La promozione della Spal è un vanto per l’intera città, con il nome di Ferrara che circola fluido tra il grande pubblico. Un punto d’orgoglio, che può diventare anche termine di paragone. Il calcio è in serie A, ma gli altri ambiti della vita cittadina? La sanità, i trasporti, l’accoglienza turistica, l’economia? Promossi o da bocciare? Quali altre eccellenze offre Ferrara, cosa c’ è da migliorare e cosa cambiare? Ne facciamo tema di un’inchiesta a puntate che tasta il polso al territorio, aperta al confronto. Dopo aver esaminato i temi dell’università, del turismo, delle infrastrutture e dell’economia, ecco oggi la quinta puntata dedicata alla cultura e ai musei.
di GIAN PIETRO ZERBINI
Sono passati tanti anni, circa un quarto di secolo, da quando l’allora sindaco Roberto Soffritti, parlando di Ferrara, in un’intervista alla Nuova disse che ci voleva per la città un Abbado anche per l’economia. A distanza di questo lungo periodo, all’ombra del Castello, ancora nessuno con la bacchetta magica sul piano economico si intravede all’orizzonte, anzi certi crac epocali, dalla Costruttori al Consorzio Agrario, per arrivare alla recente tragedia Carife, hanno peggiorato una situazione che già allora – per ammissione del sindaco – non era certamente rosea. Tra l’altro adesso non c’è più nemmeno Abbado, ma il solco lasciato in quegli anni sul piano culturale, ha contributo a vivacizzare una piazza che nel tempo è riuscita a ritagliarsi uno spazio importante in questo ambito anche in campo nazionale. I primi anni Novanta verranno ricordati certamente per la sciagurata scelta di far l’ospedale a Cona, di continuare a costruire il Palaspecchi come edificio simbolo della Ferrara del nuovo millennio e di non aver fatto quasi nulla sul piano della infrastrutture, ma in ambito culturale ci fu un significativo cambio di passo e soprattutto di mentalità. Non solo Abbado dicevamo, che, per quanto elitario, ha contribuito a portare il nome di Ferrara nel mondo, chiamando al Teatro Comunale - che oggi porta giustamente il suo nome - i Berliner, i Wiener, e alcune delle più prestigiose orchestre di musica sinfonica del mondo. In soldoni è come se allo stadio “Mazza” venissero a giocare il Real Madrid, il Bayern e - come dicono gli spot - tutto il meglio della Champions League.

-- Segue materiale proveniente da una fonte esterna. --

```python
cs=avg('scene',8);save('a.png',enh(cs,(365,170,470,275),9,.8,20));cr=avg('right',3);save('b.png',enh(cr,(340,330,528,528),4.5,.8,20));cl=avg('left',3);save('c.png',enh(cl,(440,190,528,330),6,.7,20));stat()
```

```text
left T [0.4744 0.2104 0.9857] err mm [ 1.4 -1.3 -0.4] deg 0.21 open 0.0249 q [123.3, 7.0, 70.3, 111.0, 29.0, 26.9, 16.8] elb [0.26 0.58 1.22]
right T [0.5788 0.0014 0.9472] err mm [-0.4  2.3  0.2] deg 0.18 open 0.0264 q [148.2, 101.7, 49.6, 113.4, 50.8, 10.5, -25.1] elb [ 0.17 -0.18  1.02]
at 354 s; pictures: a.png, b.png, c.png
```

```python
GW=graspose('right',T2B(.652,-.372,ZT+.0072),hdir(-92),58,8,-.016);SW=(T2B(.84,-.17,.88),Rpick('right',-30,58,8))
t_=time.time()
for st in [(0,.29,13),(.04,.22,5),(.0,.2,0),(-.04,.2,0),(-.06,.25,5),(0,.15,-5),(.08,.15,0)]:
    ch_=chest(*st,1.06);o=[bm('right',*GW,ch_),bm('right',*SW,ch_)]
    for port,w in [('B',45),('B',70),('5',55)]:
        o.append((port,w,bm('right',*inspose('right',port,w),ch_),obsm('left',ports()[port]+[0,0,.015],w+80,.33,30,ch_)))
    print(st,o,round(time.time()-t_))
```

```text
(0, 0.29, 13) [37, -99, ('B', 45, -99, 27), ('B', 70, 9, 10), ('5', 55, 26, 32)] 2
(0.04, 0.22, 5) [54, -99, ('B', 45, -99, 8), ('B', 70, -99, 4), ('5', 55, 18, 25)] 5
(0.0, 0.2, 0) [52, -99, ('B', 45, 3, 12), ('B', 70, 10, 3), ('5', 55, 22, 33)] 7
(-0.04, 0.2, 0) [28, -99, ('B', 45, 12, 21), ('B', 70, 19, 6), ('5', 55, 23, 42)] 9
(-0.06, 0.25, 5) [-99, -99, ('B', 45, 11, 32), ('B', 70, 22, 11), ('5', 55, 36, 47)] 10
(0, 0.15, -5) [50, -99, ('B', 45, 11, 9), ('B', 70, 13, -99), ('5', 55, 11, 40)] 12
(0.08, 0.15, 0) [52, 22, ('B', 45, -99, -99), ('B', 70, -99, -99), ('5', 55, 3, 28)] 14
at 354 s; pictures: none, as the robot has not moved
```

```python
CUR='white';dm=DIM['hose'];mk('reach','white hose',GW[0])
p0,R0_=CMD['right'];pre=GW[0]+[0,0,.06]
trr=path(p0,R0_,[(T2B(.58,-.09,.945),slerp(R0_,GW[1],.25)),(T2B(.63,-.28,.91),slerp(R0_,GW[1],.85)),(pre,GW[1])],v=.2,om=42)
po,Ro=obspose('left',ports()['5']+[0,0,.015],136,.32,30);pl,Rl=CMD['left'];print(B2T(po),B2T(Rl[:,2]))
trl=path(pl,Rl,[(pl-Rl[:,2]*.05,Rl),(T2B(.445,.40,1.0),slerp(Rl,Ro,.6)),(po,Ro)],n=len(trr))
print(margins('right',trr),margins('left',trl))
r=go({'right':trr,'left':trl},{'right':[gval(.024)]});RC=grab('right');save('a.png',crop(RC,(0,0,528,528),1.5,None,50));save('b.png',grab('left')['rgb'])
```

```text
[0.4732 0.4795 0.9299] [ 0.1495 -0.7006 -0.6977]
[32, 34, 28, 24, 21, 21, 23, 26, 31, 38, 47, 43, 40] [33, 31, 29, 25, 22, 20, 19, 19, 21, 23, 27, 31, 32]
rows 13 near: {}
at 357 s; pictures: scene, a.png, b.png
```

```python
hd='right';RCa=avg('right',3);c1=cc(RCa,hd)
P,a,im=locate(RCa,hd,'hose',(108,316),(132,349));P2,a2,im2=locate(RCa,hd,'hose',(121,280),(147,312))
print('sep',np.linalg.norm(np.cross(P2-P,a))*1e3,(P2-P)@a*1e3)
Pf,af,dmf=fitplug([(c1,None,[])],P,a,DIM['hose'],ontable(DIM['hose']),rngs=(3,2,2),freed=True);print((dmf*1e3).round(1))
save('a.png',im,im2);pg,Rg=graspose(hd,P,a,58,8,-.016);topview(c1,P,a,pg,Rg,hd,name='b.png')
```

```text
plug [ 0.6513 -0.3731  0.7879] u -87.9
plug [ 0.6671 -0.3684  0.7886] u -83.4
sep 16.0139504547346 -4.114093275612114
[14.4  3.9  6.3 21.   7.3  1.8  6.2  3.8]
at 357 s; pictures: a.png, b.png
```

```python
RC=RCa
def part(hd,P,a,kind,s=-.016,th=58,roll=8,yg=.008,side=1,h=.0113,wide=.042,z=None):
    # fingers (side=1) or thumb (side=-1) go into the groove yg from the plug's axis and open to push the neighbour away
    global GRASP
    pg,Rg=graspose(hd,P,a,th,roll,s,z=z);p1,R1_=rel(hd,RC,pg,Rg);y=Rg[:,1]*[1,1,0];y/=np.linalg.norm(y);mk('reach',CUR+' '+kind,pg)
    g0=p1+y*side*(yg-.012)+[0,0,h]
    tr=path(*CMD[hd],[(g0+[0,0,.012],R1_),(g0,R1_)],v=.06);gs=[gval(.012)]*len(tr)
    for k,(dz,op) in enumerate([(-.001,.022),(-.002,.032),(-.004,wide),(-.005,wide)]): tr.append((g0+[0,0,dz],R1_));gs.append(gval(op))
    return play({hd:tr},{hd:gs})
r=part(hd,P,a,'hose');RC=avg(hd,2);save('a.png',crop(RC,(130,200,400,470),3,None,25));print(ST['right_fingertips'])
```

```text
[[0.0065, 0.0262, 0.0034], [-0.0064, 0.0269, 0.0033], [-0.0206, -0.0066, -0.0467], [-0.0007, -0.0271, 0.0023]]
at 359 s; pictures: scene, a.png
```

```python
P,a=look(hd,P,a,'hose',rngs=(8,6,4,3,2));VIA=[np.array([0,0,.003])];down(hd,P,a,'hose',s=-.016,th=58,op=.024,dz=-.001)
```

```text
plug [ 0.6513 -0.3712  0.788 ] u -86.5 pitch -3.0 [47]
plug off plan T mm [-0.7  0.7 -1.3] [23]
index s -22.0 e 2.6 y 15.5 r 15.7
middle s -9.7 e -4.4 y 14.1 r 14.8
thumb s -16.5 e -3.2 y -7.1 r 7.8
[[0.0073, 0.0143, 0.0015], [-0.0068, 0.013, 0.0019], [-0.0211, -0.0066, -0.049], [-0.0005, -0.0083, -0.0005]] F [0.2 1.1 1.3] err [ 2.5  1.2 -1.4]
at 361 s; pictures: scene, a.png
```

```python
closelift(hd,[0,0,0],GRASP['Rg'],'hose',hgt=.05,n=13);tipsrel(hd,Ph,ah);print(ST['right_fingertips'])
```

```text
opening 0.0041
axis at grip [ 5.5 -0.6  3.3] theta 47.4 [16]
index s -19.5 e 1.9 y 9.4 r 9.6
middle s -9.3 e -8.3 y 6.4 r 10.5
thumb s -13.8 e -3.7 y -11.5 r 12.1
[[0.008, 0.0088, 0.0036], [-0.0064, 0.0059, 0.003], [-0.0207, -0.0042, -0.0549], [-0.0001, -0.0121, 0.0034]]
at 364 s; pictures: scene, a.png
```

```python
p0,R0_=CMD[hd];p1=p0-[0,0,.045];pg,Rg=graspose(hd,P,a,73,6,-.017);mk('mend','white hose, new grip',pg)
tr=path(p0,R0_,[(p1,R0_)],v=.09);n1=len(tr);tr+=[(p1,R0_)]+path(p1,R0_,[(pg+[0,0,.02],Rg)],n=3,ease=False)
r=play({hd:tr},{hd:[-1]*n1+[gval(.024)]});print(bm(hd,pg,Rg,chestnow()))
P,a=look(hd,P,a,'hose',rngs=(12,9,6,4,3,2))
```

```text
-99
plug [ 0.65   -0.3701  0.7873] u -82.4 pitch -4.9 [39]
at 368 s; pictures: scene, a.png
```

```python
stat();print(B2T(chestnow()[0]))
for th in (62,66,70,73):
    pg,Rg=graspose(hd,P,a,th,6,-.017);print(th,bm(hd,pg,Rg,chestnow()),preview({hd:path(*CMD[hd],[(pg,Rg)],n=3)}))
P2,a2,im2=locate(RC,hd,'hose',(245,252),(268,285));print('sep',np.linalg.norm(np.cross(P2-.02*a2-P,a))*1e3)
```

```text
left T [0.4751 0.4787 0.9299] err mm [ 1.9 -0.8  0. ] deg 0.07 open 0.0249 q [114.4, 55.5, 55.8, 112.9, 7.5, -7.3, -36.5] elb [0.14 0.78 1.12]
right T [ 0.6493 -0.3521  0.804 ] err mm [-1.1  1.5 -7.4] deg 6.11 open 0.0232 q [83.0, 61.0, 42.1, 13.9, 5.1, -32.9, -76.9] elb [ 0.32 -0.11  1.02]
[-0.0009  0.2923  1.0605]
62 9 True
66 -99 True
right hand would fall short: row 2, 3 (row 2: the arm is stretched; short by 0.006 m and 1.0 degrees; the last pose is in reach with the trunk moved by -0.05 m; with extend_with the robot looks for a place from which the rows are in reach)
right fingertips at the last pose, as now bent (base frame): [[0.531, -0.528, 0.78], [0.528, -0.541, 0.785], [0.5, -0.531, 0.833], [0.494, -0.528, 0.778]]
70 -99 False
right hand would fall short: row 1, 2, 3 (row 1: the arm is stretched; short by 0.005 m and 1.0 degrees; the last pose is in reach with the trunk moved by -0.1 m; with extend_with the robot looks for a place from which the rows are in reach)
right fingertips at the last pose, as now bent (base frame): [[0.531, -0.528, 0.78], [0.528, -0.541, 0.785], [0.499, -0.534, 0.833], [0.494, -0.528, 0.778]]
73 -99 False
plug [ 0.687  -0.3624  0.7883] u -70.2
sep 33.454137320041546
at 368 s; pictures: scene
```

Oltre alla musica, nel 1992 iniziò anche una straordinaria stagione espositiva a palazzo Diamanti che ha lasciato un segno importante e anche questo al momento indelebile. Era l’anno della mostra su Monet che stabilì un record di 232mila presenze ancora imbattuto e che cominciò a lanciare Ferrara come una delle piazze più importanti del panorama artistico, trasformando palazzo Diamanti in quel magico contenitore sognato anche dall’Ariosto mentre guardava Biagio Rossetti costruirlo. Una spinta e una vocazione culturale che negli anni si è rafforzata, passando anche per l’assessore Franceschini, che vent’anni dopo sarebbe diventato ministro della cultura. Per non parlare del decennio di Sateriale, sensibile alla materia al punto da tenersi per se per un paio d’anni la delega alla cultura una volta che Ronchi passò in Regione. Furono soprattutto gli anni di Ronconi e del varo di Internazionale, uno dei tantissimi festival di caratura elevata che fanno di Ferrara una piccola capitale culturale. Gli anni di Tagliani, caratterizzati da ristrettezze economiche e vicissitudine finanziarie a livello globale - la Fondazione bancaria, main sponsor in tante occasione, da parecchi anni per le note vicende non sgancia più un quattrino - sono anche quelli di un rifiorire di iniziative per merito anche del contributo dato dall’associazionismo e dalla messa in rete di progetti in ambito non solo cittadino. L’attuale sindaco ha confermato all’assessorato Massimo Maisto, uno che di professione prima di fare il politico esercitava il ruolo di operatore culturale. Ci vuole mestiere per organizzare la vita culturale cittadina che a Ferrara offre molti spunti interessanti ed è più complessa e variegata di quello che può sembrare.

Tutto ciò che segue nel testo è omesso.